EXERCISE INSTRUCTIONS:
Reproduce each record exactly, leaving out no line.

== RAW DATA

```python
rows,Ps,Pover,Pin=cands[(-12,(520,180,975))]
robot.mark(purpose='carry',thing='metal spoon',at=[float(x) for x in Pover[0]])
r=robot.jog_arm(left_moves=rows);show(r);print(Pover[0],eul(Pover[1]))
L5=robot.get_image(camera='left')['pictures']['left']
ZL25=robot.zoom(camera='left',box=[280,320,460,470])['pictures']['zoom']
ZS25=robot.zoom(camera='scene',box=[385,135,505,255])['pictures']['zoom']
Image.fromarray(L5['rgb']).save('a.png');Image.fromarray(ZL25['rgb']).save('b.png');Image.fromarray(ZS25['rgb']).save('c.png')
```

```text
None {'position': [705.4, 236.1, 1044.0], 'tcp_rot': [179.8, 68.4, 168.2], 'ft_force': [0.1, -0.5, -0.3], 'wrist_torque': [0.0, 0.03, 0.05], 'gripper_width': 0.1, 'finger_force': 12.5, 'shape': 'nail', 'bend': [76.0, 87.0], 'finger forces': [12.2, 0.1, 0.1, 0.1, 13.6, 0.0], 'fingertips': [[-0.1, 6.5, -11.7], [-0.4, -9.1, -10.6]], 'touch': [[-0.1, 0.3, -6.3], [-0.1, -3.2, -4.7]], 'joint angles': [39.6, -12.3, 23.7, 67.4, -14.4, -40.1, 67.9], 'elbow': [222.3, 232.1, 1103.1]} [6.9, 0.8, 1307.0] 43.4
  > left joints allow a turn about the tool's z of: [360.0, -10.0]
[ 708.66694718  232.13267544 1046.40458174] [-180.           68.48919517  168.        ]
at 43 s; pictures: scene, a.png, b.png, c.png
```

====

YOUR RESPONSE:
```python
rows,Ps,Pover,Pin=cands[(-12,(520,180,975))]
robot.mark(purpose='carry',thing='metal spoon',at=[float(x) for x in Pover[0]])
r=robot.jog_arm(left_moves=rows);show(r);print(Pover[0],eul(Pover[1]))
L5=robot.get_image(camera='left')['pictures']['left']
ZL25=robot.zoom(camera='left',box=[280,320,460,470])['pictures']['zoom']
ZS25=robot.zoom(camera='scene',box=[385,135,505,255])['pictures']['zoom']
Image.fromarray(L5['rgb']).save('a.png');Image.fromarray(ZL25['rgb']).save('b.png');Image.fromarray(ZS25['rgb']).save('c.png')
```

```text
None {'position': [705.4, 236.1, 1044.0], 'tcp_rot': [179.8, 68.4, 168.2], 'ft_force': [0.1, -0.5, -0.3], 'wrist_torque': [0.0, 0.03, 0.05], 'gripper_width': 0.1, 'finger_force': 12.5, 'shape': 'nail', 'bend': [76.0, 87.0], 'finger forces': [12.2, 0.1, 0.1, 0.1, 13.6, 0.0], 'fingertips': [[-0.1, 6.5, -11.7], [-0.4, -9.1, -10.6]], 'touch': [[-0.1, 0.3, -6.3], [-0.1, -3.2, -4.7]], 'joint angles': [39.6, -12.3, 23.7, 67.4, -14.4, -40.1, 67.9], 'elbow': [222.3, 232.1, 1103.1]} [6.9, 0.8, 1307.0] 43.4
  > left joints allow a turn about the tool's z of: [360.0, -10.0]
[ 708.66694718  232.13267544 1046.40458174] [-180.           68.48919517  168.        ]
at 43 s; pictures: scene, a.png, b.png, c.png
```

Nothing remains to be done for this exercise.